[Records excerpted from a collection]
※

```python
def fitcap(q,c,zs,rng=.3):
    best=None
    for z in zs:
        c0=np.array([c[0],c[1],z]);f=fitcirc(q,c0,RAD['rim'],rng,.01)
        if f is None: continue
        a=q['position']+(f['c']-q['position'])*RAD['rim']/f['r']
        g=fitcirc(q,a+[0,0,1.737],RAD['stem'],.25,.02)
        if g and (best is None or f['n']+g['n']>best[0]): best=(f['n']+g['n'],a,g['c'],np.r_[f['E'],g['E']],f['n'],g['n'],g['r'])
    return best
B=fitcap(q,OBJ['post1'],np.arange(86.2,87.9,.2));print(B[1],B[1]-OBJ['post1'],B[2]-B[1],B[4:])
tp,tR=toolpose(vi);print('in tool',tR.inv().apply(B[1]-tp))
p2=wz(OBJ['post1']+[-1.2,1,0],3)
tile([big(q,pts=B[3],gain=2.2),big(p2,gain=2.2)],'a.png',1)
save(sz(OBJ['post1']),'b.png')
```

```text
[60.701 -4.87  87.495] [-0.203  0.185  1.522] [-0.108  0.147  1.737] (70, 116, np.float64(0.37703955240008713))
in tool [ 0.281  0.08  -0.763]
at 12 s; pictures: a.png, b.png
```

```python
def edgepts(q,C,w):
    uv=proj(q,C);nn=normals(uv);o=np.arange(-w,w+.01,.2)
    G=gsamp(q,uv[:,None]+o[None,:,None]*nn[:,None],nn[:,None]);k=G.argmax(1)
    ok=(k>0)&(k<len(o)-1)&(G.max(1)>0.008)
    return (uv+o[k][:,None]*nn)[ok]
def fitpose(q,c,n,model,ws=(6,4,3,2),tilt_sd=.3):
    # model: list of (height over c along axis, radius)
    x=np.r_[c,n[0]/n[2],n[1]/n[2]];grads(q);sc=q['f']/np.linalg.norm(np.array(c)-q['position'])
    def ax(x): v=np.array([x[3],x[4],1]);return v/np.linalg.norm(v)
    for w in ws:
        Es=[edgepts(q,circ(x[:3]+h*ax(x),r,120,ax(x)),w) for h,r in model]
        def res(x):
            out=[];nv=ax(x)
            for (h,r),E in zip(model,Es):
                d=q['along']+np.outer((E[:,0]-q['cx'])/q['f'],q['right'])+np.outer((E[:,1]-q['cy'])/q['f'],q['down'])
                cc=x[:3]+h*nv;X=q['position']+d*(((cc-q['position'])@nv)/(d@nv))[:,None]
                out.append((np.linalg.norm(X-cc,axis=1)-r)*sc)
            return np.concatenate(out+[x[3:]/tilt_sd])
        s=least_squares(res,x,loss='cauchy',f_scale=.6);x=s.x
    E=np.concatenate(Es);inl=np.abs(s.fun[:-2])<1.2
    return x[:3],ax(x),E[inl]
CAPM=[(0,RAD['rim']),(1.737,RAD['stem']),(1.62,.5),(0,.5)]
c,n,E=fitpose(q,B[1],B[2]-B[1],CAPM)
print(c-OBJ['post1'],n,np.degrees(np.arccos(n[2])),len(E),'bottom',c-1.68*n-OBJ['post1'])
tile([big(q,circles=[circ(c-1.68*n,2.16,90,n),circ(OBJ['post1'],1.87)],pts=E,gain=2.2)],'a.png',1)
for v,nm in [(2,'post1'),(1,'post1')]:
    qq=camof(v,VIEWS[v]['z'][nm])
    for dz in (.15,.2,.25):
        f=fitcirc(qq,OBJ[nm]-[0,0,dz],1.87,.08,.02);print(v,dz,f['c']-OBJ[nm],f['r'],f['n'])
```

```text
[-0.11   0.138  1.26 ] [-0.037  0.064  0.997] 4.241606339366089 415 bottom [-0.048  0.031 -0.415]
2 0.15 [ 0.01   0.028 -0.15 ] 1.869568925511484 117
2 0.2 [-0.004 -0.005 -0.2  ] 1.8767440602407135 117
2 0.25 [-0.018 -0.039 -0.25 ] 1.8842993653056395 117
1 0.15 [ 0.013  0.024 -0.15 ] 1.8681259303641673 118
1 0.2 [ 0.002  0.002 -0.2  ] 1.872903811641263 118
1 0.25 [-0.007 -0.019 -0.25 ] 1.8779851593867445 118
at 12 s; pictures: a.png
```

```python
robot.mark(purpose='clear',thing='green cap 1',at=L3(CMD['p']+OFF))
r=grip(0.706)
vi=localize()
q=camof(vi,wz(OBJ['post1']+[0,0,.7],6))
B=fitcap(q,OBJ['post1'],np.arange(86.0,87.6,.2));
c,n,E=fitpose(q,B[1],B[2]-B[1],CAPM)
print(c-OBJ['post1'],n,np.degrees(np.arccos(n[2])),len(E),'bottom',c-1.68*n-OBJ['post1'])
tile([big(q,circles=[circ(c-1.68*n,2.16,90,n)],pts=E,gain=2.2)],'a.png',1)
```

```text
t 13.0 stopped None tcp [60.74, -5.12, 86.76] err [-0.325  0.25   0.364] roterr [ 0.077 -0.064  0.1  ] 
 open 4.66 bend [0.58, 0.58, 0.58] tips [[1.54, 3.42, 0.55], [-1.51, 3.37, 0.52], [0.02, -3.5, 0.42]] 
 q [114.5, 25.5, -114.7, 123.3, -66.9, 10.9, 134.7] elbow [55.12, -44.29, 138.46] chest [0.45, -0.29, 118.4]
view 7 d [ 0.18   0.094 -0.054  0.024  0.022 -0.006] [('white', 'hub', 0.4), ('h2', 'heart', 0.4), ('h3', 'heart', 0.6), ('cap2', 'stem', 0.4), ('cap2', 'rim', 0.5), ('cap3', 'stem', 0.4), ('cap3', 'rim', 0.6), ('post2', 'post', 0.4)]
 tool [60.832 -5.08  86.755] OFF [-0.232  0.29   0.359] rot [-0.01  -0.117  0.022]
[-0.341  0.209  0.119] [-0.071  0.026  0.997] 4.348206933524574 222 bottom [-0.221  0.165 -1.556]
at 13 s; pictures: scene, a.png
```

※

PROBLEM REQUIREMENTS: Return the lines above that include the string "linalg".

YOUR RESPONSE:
    x=np.r_[c,n[0]/n[2],n[1]/n[2]];grads(q);sc=q['f']/np.linalg.norm(np.array(c)-q['position'])
    def ax(x): v=np.array([x[3],x[4],1]);return v/np.linalg.norm(v)
                out.append((np.linalg.norm(X-cc,axis=1)-r)*sc)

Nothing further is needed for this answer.